Secondary Outcome Measures:

  • Pharmacokinetics [ Time Frame: 15 days ]

    The pharmacokinetic properties-Cmax maximum plasma concentration for the combination of palbociclib and PD-0325901 will be evaluated utilizing serial blood draws on cycle 1 day 1 and a steady state trough level drawn on cycle 1 day 15.

  • Target engagement of palbociclib and binimetinib [ Time Frame: 2 years ]

    Confirm target engagement of palbociclib and binimetinib in pre- and on-treatment tumor biopsies from patients enrolled to an MTD expansion cohort.

  • Objective Response [ Time Frame: 2 years ]

    Determine the best objective response rate, as determined by RECIST 1.1, of the combination of palbociclib and binimetinib, palbociclib alone and binimetinib alone in patients with advanced KRAS mutant NSCLC.

This research study is a Phase I/II clinical trial. Participants are being asked to participate in the Phase I portion of the study. A Phase I clinical trial tests the safety of an investigational intervention and also tries to define the appropriate dose of the investigational intervention to use for further studies. “Investigational” means that the intervention is being studied.

Palbociclib is an oral drug which has been shown to stop the cell cycle, which is the way a cell initiates growth. Binimetinib is also an oral drug which stops a signal that a cell receives, instructing it to grow.
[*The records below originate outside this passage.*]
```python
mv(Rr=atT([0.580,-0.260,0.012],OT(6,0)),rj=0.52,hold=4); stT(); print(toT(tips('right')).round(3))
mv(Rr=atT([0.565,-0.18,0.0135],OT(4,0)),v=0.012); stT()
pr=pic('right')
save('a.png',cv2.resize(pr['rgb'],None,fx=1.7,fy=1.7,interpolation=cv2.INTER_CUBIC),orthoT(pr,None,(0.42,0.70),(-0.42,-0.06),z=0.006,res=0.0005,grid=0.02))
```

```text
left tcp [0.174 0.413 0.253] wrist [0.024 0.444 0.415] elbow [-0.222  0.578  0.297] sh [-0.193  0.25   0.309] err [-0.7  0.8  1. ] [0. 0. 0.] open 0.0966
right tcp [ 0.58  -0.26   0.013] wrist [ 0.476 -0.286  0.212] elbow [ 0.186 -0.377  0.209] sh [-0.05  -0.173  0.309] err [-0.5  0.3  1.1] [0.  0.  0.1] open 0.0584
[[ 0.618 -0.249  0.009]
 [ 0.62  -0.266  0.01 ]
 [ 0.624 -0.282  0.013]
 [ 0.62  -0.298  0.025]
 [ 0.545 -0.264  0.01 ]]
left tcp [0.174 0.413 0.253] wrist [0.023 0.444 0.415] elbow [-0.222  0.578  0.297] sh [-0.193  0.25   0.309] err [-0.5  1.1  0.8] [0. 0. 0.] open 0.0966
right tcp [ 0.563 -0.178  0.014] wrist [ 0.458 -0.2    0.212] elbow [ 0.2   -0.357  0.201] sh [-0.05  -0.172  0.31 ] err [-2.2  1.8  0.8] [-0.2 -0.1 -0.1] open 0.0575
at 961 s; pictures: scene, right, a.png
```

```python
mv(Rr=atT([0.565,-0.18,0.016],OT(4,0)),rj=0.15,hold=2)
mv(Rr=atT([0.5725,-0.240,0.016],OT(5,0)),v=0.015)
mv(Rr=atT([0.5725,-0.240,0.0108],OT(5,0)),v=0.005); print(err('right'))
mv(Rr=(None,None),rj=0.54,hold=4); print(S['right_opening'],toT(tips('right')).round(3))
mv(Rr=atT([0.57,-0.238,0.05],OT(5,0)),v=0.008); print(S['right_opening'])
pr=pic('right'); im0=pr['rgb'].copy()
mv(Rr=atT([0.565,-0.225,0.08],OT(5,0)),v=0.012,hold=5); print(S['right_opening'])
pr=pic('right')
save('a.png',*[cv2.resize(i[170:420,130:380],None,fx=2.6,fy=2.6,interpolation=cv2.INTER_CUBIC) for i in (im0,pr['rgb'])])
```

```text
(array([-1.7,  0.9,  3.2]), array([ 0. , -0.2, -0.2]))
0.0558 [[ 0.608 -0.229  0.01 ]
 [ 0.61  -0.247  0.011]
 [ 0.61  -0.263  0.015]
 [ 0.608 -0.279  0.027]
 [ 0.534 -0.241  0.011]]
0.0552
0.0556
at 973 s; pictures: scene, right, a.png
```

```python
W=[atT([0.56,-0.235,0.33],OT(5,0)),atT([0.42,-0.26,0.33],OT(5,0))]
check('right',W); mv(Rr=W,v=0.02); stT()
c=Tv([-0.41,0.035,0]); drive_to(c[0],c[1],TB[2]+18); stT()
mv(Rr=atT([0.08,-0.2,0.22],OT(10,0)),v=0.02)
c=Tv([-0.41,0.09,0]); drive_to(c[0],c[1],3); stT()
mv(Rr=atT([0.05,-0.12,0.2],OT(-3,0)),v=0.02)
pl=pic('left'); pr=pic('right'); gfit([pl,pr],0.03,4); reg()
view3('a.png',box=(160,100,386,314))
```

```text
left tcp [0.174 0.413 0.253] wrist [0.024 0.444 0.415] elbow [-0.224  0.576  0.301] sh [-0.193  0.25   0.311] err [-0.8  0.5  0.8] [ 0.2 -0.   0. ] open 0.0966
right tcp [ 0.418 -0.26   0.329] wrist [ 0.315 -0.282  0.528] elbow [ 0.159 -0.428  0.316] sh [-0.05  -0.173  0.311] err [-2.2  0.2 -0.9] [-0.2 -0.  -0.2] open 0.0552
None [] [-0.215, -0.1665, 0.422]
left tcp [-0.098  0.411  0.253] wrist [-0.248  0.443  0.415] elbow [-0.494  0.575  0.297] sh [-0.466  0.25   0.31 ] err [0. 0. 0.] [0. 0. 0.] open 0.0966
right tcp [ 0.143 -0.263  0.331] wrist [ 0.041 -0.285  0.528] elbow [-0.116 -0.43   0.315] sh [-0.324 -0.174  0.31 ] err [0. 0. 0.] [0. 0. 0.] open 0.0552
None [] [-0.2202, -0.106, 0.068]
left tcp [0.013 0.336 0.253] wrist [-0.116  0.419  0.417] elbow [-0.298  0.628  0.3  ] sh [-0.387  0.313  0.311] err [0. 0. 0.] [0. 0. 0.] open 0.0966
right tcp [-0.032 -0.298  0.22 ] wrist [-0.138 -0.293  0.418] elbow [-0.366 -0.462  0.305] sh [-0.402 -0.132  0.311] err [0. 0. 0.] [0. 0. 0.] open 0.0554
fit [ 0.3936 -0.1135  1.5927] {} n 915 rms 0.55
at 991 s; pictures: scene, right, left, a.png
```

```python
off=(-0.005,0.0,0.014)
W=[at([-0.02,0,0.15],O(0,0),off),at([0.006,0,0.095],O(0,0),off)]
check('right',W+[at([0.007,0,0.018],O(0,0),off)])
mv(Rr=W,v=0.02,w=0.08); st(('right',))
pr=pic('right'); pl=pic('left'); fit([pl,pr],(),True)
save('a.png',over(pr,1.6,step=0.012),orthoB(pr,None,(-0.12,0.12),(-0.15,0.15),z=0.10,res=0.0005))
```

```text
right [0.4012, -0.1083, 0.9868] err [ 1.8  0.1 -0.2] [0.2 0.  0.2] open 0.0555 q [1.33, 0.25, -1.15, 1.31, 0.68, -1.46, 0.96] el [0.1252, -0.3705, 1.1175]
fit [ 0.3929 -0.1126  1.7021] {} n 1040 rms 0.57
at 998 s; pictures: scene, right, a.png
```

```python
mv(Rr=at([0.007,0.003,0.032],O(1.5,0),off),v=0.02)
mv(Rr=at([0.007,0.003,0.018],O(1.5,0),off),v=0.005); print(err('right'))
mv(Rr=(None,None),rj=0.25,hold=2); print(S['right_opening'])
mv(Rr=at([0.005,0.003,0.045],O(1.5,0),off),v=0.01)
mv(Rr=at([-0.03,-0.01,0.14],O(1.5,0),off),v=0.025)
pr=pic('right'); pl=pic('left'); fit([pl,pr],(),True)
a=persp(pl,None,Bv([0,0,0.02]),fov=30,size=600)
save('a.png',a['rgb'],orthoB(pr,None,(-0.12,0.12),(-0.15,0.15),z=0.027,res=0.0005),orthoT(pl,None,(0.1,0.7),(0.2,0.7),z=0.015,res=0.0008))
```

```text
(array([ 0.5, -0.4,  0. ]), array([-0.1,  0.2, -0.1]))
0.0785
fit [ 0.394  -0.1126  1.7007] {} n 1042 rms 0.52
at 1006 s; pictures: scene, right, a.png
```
By putting these two drugs together the investigators hope that it will have a greater affect on cancer growth than either drug alone. The FDA (the U.S. Food and Drug Administration) has not approved binimetinib as a treatment for any disease. The FDA has not approved palbociclib for use in lung cancer but it has been approved for other cancer types.

The purpose of this study is to:

  • Test the combination of these two drugs, Palbociclib and Binimetinib, in order to determine a safe and tolerable dose of the combination
  • Determine the response rate of the combination
  • Further evaluate the safety and side effect profile for the combination of palbociclib and binimetinib.